When we launched "Sunday Morning" in 1979, Richard Threlkeld delivered our cover story, week in and week out. Richard reported the facts, yes, but what a way he had with words.
And what a way LeRoy Neiman had with a brush. An artist as colorful as his canvases, he painted the good life - and the sporting life.
In "The Odd Couple," Jack Klugman was everybody's image of the slovenly sportswriter. His Oscar was a lovable grouch.
If ever a fighter was deserving of his nickname, it was Hector "Macho" Camacho. He was famous for his speed - and his style.
Alex Karras showed both speed and style as tackle for the Detroit Lions, and he was a knockout in "Blazing Saddles."
Because of his looks, Ernest Borgnine was typecast as a "heavy." But as "Marty," Borgnine proved there was more to him - and perhaps to all of us - than meets the eye.

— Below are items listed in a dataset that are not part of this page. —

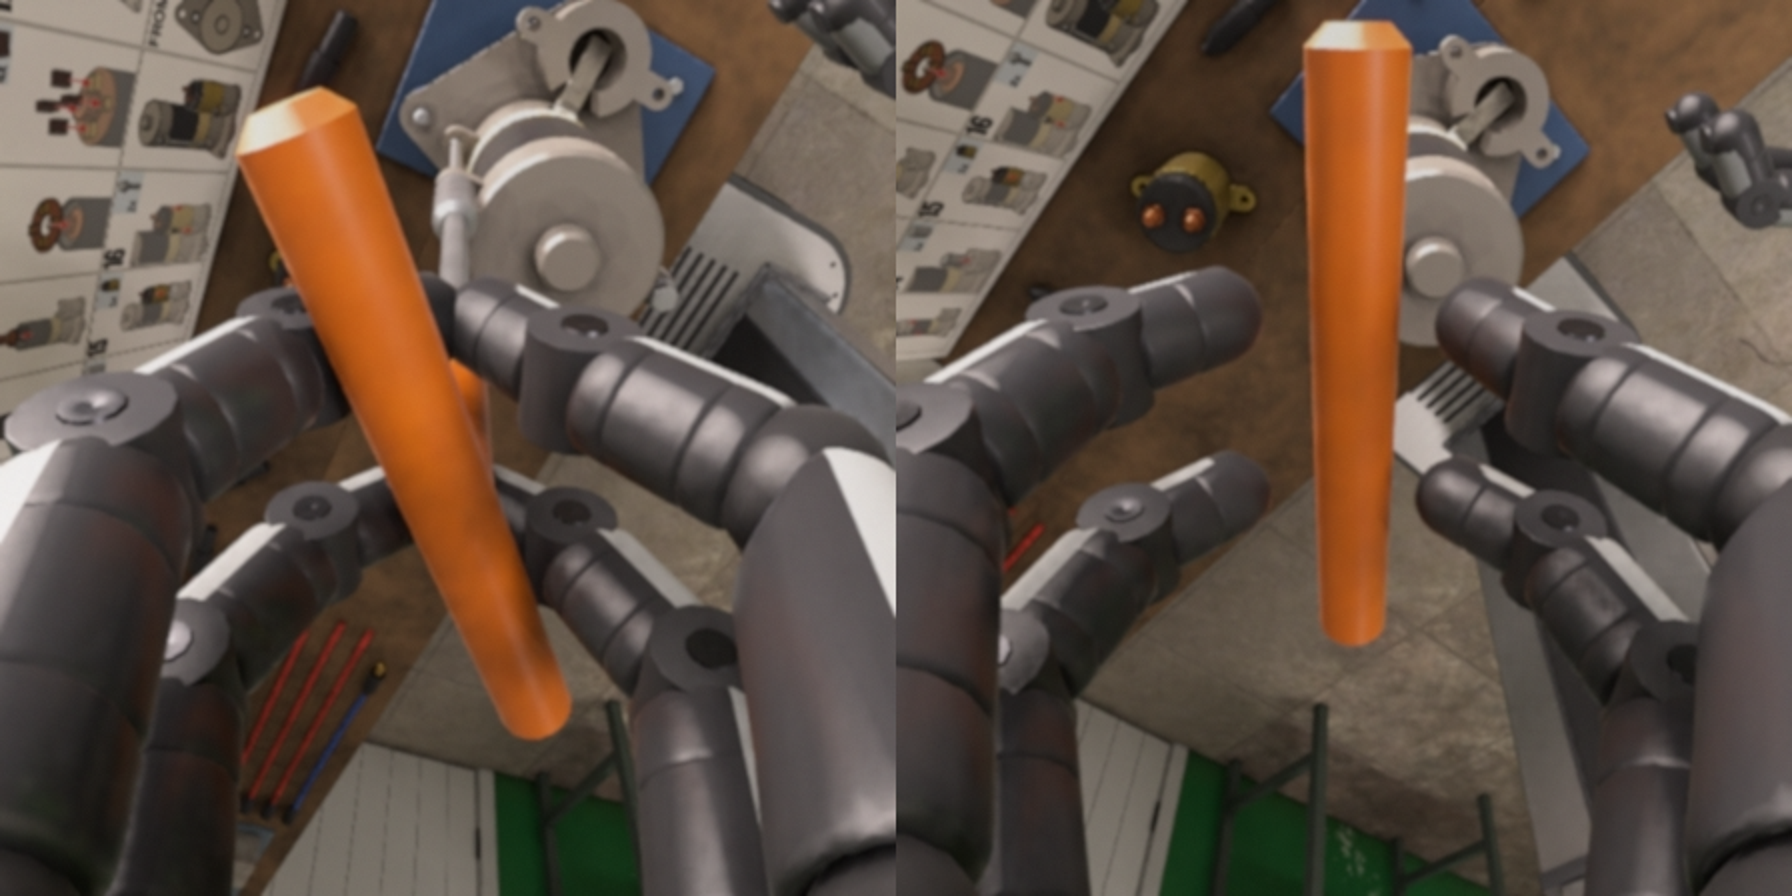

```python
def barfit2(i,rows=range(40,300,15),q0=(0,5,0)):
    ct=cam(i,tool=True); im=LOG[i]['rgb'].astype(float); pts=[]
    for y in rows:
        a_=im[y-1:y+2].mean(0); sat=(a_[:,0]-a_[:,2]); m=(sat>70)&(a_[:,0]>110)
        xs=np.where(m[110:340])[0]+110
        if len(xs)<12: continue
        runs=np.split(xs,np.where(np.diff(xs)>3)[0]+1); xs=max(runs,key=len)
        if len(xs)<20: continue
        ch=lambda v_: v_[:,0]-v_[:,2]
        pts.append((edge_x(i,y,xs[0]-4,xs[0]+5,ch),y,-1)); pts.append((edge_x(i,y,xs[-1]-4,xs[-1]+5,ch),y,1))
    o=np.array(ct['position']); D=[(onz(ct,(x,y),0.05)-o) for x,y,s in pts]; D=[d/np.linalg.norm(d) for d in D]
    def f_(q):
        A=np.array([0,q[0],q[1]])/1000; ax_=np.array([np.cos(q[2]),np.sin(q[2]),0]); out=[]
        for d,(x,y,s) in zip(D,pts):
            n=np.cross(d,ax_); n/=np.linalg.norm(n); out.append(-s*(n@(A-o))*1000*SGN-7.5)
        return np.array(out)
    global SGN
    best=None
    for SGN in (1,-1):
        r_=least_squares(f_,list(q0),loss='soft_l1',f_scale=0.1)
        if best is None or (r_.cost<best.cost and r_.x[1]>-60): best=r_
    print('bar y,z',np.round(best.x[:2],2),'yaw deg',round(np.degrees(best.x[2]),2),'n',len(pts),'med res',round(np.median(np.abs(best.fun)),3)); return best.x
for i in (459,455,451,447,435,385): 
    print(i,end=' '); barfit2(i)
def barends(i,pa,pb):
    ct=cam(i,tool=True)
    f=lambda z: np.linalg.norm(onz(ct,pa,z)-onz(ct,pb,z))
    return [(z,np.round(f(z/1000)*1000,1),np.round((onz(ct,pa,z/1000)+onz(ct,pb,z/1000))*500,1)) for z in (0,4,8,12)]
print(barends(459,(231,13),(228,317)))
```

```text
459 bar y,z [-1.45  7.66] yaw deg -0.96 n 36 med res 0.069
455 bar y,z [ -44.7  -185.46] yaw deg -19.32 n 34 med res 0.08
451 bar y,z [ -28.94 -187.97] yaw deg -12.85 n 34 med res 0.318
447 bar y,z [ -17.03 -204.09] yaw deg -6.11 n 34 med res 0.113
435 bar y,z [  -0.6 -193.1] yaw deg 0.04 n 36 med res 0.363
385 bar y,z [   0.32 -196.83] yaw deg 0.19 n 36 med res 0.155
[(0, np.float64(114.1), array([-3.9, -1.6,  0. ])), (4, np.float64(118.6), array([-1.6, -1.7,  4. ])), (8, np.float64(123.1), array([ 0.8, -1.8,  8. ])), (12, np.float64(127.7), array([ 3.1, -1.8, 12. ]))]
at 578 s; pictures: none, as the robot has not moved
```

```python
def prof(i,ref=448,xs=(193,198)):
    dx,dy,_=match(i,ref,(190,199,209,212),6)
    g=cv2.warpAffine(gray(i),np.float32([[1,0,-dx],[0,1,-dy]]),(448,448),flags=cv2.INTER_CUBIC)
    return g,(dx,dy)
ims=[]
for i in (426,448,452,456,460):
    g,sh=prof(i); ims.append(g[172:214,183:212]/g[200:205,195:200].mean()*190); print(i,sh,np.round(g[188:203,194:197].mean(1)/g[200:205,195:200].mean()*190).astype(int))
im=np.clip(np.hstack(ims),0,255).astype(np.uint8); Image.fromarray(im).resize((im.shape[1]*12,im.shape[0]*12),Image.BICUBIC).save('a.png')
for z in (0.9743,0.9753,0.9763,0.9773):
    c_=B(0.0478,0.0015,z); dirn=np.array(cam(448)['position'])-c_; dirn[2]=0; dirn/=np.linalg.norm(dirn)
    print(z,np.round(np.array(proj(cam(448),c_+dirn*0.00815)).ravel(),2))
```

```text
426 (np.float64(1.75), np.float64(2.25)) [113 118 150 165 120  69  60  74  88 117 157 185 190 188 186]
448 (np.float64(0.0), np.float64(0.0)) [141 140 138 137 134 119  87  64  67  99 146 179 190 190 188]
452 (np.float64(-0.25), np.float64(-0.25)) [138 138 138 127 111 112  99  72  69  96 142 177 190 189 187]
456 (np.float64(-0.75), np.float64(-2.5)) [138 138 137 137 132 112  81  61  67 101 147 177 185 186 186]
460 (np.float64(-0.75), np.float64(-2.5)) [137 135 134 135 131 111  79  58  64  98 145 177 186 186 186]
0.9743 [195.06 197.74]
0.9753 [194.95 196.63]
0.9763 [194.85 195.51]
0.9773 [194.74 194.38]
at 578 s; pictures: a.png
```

Vidal Sassoon proved the precise value of good looks. He went from sweeping up hair to overseeing an empire of salons.
Phyllis Diller used her looks to different effect. ("Most people consider a broken mirror bad luck - for me it's great!"). She set the stage for funny ladies to come. Phyllis Diller was, in a word, wild.
The heroes of author-illustrator Maurice Sendak's books often behaved in beastly ways - just like real little boys. "I don't care!" said Pierre. But WE did, and so did you, Maurice Sendak.
OK, now - time to shift tempos a bit. Beastie Boy Adam Yauch left us this year, but he left behind a few tracks to keep us on our toes.
Davy Jones is gone, too. The mop-topped Monkee had all the right moves.
So did Richard Dawson, and let's not forget Sherman Hemsley's fancy footwork.
Don Cornelius presided over a weekly dance party dedicated, as he put it, to "peace, love and soul."
Although Donna Summer learned to sing in church, she rose to fame as the Queen of Disco, with a sound more attuned to Saturday night than Sunday morning.
Long before there was "Sex in the City," Helen Gurley Brown penned "Sex and the Single Girl," suggesting that even good girls sometimes enjoyed being bad. She then took the reins at Cosmopolitan, finding success with covers promising - well - success under the covers.
Author, screenwriter and director Nora Ephron found success sending up the way sex can ruin relationships, and vice-versa.
Sex, money, power - that's the sort of stuff J.R. Ewing knew best. There was never a more charming scoundrel than J.R., thanks to you, Larry Hagman. Hats off to the man in the hat.
And a tip of the hat to you, Marvin Hamlisch, composer of Broadway and Hollywood hits beyond compare.
We also salute two incomparable men of medicine: Joseph Murray and E. Donnall Thomas. They shared the Nobel Prize for their pioneering work in organ and bone-marrow transplants. Although both died this year, countless others live on, thanks to them.
And we give thanks to Ray Bradbury, whose writings provide a sort of moral compass for a world in which science fiction is rapidly becoming science fact.
It took more than just rocket fuel to propel Sally Ride into orbit. As America's first woman in space, she was a role model for those who dream of shooting for the stars.
Earl Scruggs aimed high. His picking elevated the 5-string banjo from second-fiddle status to star of the show.
No doubt you remember the tuneful calling card of Mayberry. For so many, Andy Griffith's Mayberry recalled our own hometowns, as we remember them - or wish they could have been. And he was something of a friend. one we'll remember for a long time to come. Goodbye, Andy.
We leave it to you, the great Etta James, to close-out our tribute to those who left us in 2012.
We only wish we had a bit more time to recount all the ways your lives have touched ours. But at last the time has come - to bid you all hail and farewell.